Stephen King 2013 in Hamburg. Foto: Maja Hitij

Wenn Stephen King eine der unsympathischsten Figuren seines neuen Romans „Der Outsider“ als „wahrscheinlich ein Wähler Donald Trumps“ charakterisiert, ist jedem klar, wo sich der 70-jährige Erfolgsautor politisch einordnet. Sofern man das nicht vorher schon wusste.

In seinem ersten Roman seit dem Amtsantritt desn US-Präsidenten hat King eine Horrorgeschichte im von ihm favorisierten Kleinstadtmilieu geschrieben, aber dabei die Gegenwartsgesellschaft im Ganzen im Auge behalten.

Der Durchschnittsmensch (nicht nur im Mittleren Westen der USA, in dem der Roman spielt) kann der Parole „America first“ einiges abgewinnen und hat sie nicht selten für sich auf „Ich zuerst“ heruntergebrochen. Egoismus, die Furcht vor eigener Not, die geradezu obsessive Bereitwilligkeit, einen unter Verdacht stehenden Mitbürger abzuurteilen (auch um von eigenen Problemen abzulenken), sind symptomatisch für die Kleinstadt Flint City im Bundesstaat Oklahoma - und weit darüber hinaus. Das Böse - so der Tenor im „Outsider“ - kommt von innen, Unerklärliches jedoch von außen.

Stephen King wäre nicht Stephen King, wenn er nicht eine Lösung anböte, die übernatürlichen Ursprungs ist, also von außen kommt. Doch bevor der „Outsider“ überhaupt Gestalt annimmt, beschäftigt ein Kapitalverbrechen die Menschen von Flint City: Ein Junge wurde auf grausame Weise sexuell missbraucht und ermordet. Ja schlimmer noch, der Täter - so wird aufgrund der Verletzungen vermutet - hat Teile seines Opfers gegessen. Ausgerechnet der allseits beliebte Coach des heimischen Baseballteams und geachtete Englisch-Lehrer Terry Maitland soll es gewesen sein.

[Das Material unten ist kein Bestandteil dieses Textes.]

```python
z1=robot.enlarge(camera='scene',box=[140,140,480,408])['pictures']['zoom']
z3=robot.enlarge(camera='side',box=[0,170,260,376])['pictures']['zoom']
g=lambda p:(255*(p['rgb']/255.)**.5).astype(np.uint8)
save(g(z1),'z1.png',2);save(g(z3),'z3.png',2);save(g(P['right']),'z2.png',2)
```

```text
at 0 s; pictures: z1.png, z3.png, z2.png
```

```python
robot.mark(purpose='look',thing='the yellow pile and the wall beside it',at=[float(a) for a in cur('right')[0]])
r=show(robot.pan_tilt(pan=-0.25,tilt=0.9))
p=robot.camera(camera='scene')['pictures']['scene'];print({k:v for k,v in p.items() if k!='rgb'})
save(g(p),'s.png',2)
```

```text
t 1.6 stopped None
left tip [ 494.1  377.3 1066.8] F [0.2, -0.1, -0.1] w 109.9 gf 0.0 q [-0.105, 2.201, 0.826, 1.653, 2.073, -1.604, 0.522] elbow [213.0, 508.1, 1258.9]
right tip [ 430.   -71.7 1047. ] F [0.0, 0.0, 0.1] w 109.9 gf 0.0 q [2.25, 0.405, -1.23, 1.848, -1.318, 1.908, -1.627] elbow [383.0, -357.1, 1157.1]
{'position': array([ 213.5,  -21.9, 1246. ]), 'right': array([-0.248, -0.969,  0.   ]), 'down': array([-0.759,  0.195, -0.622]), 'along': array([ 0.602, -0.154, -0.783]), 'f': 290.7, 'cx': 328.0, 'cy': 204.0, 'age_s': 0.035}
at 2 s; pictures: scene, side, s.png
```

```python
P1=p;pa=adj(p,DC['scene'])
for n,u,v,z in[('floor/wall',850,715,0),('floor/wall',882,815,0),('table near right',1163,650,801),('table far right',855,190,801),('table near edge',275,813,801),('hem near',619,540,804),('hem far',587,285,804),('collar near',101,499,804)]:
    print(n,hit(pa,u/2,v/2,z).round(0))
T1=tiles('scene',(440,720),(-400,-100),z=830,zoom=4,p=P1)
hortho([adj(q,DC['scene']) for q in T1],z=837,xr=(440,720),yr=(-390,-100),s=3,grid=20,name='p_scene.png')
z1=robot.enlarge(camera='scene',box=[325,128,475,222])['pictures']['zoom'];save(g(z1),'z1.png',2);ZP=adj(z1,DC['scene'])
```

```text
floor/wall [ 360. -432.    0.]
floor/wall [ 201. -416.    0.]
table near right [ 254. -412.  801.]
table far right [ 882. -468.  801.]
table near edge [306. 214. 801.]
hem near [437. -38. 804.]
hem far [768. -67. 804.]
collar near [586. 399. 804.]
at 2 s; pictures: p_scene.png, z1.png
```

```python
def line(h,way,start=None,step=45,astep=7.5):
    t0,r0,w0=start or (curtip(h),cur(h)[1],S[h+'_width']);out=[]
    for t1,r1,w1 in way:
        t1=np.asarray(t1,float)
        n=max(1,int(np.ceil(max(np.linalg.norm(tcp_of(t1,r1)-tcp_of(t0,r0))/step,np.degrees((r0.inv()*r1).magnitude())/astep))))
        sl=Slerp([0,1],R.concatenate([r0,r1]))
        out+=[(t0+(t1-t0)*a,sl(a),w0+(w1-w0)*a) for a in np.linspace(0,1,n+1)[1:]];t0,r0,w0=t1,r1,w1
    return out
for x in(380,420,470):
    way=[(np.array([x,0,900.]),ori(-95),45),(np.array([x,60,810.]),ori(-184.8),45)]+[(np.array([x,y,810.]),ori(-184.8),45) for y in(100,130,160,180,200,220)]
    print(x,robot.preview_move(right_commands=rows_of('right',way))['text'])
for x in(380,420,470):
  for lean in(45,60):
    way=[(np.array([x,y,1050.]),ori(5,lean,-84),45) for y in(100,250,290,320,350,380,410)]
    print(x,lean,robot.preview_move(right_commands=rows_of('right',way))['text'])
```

Etliche Zeugen sahen ihn zur Tatzeit und in der Nähe des Tatorts, Fingerabdrücke und DNA-Spuren scheinen den Verdacht zu bestätigen. Unter großem Aufsehen wird der Trainer während eines Spiels seiner Mannschaft in aller Öffentlichkeit festgenommen. Der Fall scheint klar. Staatsanwalt und Polizei, allen voran Detective Ralph Anderson, sind von der Schuld Terrys überzeugt. Nur allzu bereitwillig folgen die meisten Bürger deren Argumenten, obwohl der zweifache Vater ein hieb- und stichfestes Alibi vorweisen und sogar mit einem Fernsehauftritt belegen kann, dass er zum fraglichen Zeitpunkt in einer anderen Stadt war.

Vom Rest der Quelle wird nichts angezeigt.